The control freaks have taken the helm and are embedding mistrust of people deep within the law and society. Here we are now. Yet even Lutz Rathenow, like Hoffnng, expresses the hope that all this old rubbish will somehow fade away and that various futures will still be possible for us, even if we do not know which ones.

Wolfgang Haak reflects on the hope that this will not be a future in which AI takes the reins, reminding readers that it is not artificial intelligence that is capable of new and creative thinking, but natural intelligence. The kind that each of us carries in our minds – it’s just that most of us are all too willing not to use it at all.

And Jens-Fietje Dwars reminds us that there are still positive visions of the future today, paying tribute to Sibylle Berg’s novels, in which she depicts a new revolution aimed at enabling every person to lead a comfortable life. That is the unthinkable – something that is so shamelessly marginalised in politics today.

Life without a future?

These articles on the cover story of the current issue of *Palmbaum* encourage us to reflect on something we have somehow completely lost sight of: our future. We are stuck in a world that bears no resemblance to what science fiction authors of the mid-20th century imagined.
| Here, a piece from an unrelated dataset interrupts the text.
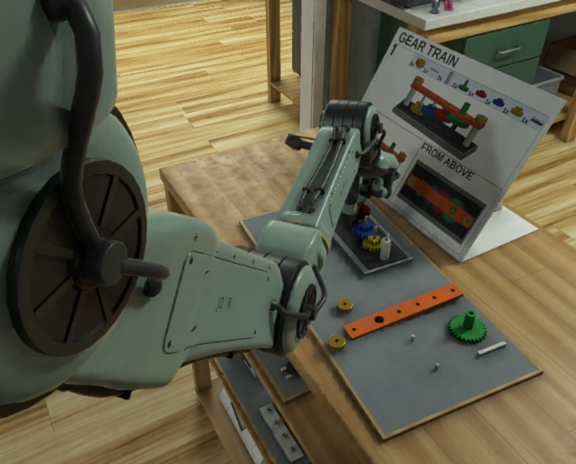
Disillusioned, demotivated and disheartened. But perhaps we need to go through this very process in order to learn now just how devastating the technological dreams of the 20th century were. And how the myths of the ‘end of history’ have led to an inability to even conceive of history as something we can still shape.

Ouch. Of course that’s forbidden.

After all, Dax would call the status quo into question. And perhaps once again put us humans, with our actual dreams, at the centre. It’s hard to imagine what sort of politics that would entail.
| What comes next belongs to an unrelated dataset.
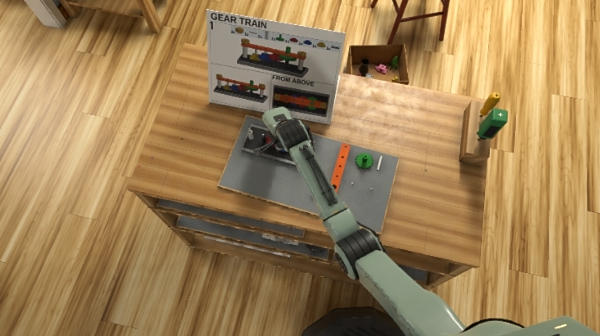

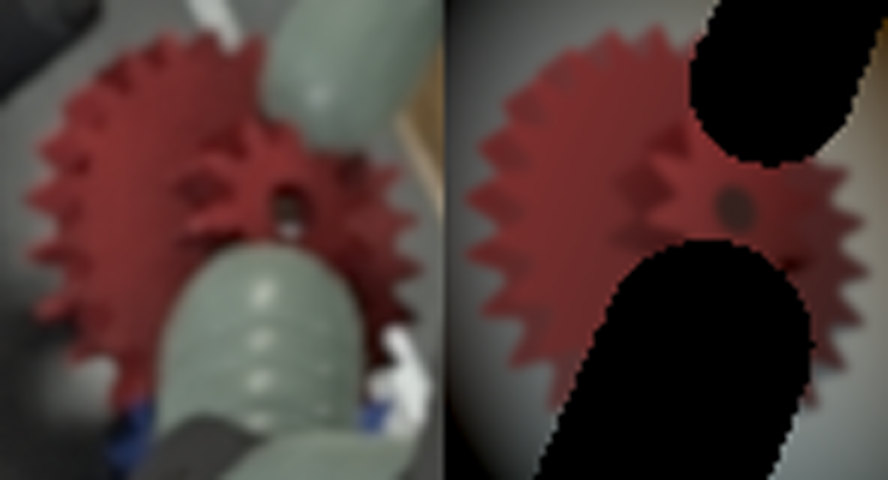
That this has something to do with the ‘defence of culture’ is a point Friedrich Dieckmann explores in his essay ‘On the Question of National Culture’ – in which he traces a broad arc back to the Enlightenment and the repeatedly stifled efforts of top-class authors to remind this country that it is not about colours, slogans and stilted anthems, but about people. And a human conception of ‘nation’.

But the word ‘nation’ haunts the debate so devoid of meaning that it is no wonder we do not perceive ourselves as a nation. For that would presuppose a sense of commonality and community, which is being virtually torn to shreds in the frenzied discussions about values and ‘dominant culture’. Our political actors have already internalised the fact that one can govern well by ‘divide and rule’.

But in the end, all you’re left with is a pile of mincemeat: a host of isolated individuals and a clientelist politics that simply causes frustration. Yet it has no future. Just a shabby ‘business as usual’. Food for thought, handy, thought-provoking. Supplemented – as always – with new poems, short prose pieces and a wealth of reviews of contemporary literature.

‘Palmbaum. Literary Journal from Thuringia’, Issue 1/2026, quartusa Verlag, Bucha near Jena 2026, 13 euros.